Исполненная этих блаженных мыслей, девушка огляделась. Меч, нетерпеливо подрагивая, висел рядом, простыня ярким пятном выделялась на фоне чернильной тьмы. Ещё бы! Еловый лес и при свете дня мрачный, а уж ночью… Тем не менее искательница приключений была в родной стихии и страха не испытывала. Хлопнув в ладоши, колдунка зажгла над собой яркую искорку. Поляна тут же осветилась неверным светом болотного огонька.

Ведьма опустилась на колени и стала торопливо собирать в нарочно припасённый холщовый мешочек еловую хвою. Где-то громко ухнул филин. Люция вскинула голову и прислушалась, её глаза сверкнули в полумраке тем же зеленоватым болотным светом, что и тлеющая в воздухе искорка. Тишина… Девушка вернулась к прерванному занятию. Под завязку набив мешок хвоей, травками и какими-то веточками, необходимыми для дальнейших хитростей, колдунья вернулась на место стоянки. Снова запрыгнула на меч и опять строго скомандовала: «Вперёд!»

Однако, вместо того, чтобы резво рвануть с места, как и было приказано, оружие, утратившее силу магического заклинания, безжизненно упало в траву.

Девушка от души выругалась, подняла завёрнутый в ткань трофей и, принюхавшись к ночному воздуху, поспешила в нужном направлении. Раз уж Торой так бесстыдно сдал её стражникам, следовало тщательнее запутать следы…

* * *

Мальчик был талантливым и упрямым. То есть основные черты хорошего ученика у него имелись с рождения.

Отец привёл сына к главному чародею королевства, когда ребёнку было всего семь лет. Привел, конечно, силой, поскольку малец вырывался и совершенно не хотел куда бы то ни было идти. Главной причиной неуёмной злости паренька было то, что он прекрасно понимал — родители раз и навсегда хотят избавиться от этакой тяжкой обузы в виде не в меру вздорного старшенького.

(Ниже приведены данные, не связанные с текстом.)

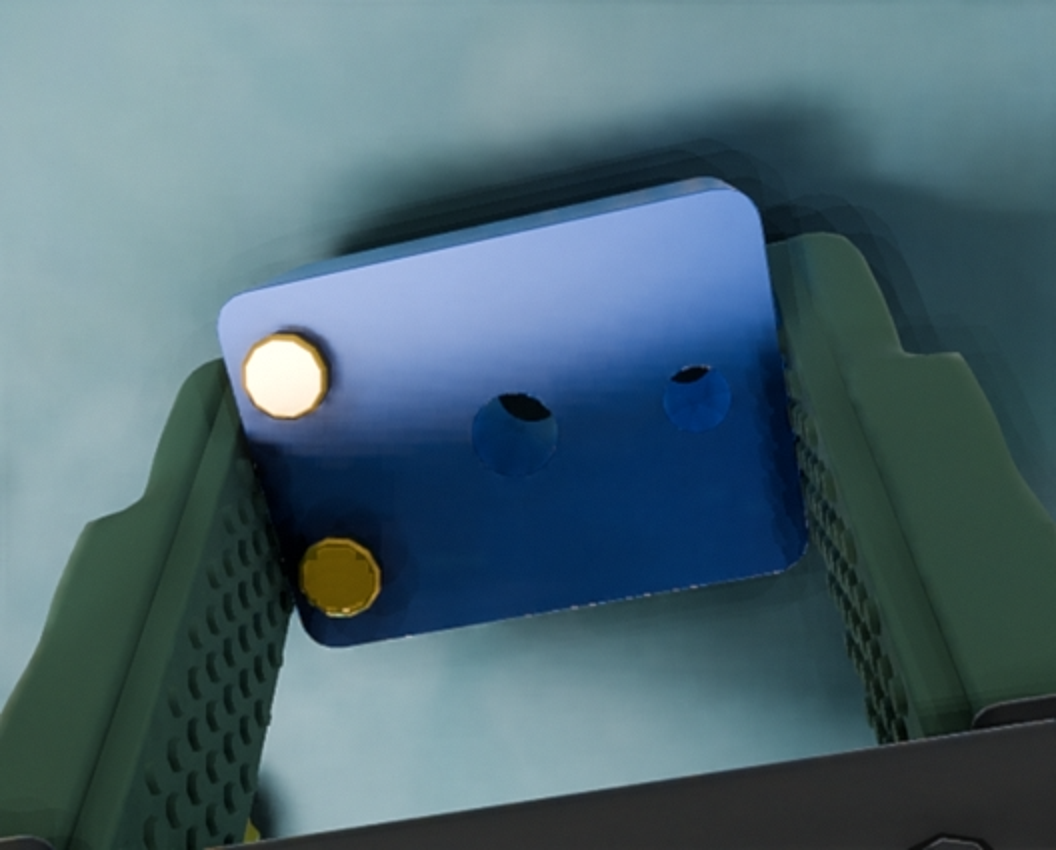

Золдан, в ту пору уже почтенный, уважаемый волшебник, входивший в состав Великого Магического Совета, с интересом смотрел на тощего плохо одетого деревенского ребёнка. Н-да. Исходящей от мальчика Силе могли позавидовать многие из учеников чародея. Да, что там — учеников! Кое-кто из Магического Совета тоже мог бы поскрипеть зубами с досады. Что и говорить, природа одарила ребёночка с несвойственной ей предвзятостью.

Отец опустил вырывающегося мальчишку на пол и застыл рядом в униженно просящей позе маленького человека, который давно уже принял как данность, что никто не считается ни с ним самим, ни с его мольбами.

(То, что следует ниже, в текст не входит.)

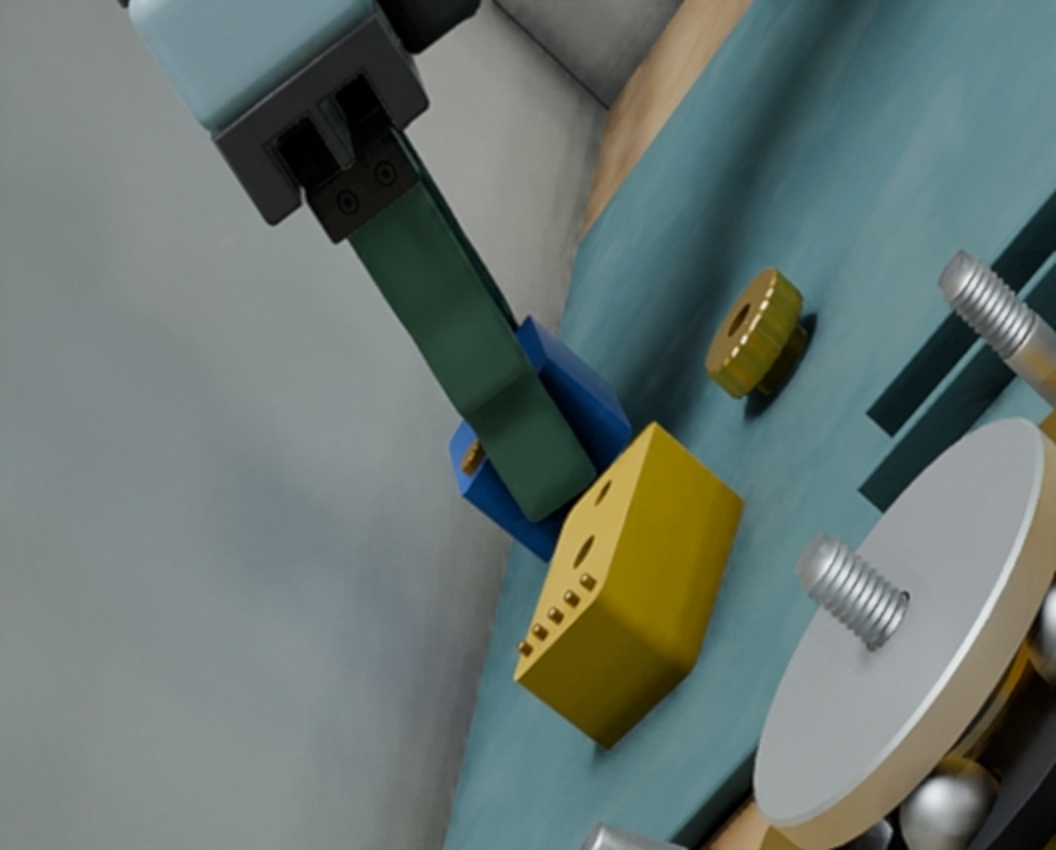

В покое королевского чародея (здесь Золдан раз в месяц принимал простой люд) царила изысканная роскошь, в сочетании со сдержанной простотой. Деревенский пахарь, не привыкший к столь утончённому быту, переминался с ноги на ногу и чувствовал себя крайне неловко. По случаю визита к высокопоставленному лицу мужичина надел новые холщовые брюки и слегка узковатую (видимо позаимствованную из сундуков более богатого родственника) в плечах рубаху. Огрубевшие руки пахаря смятенно мяли старенький вязаный колпак.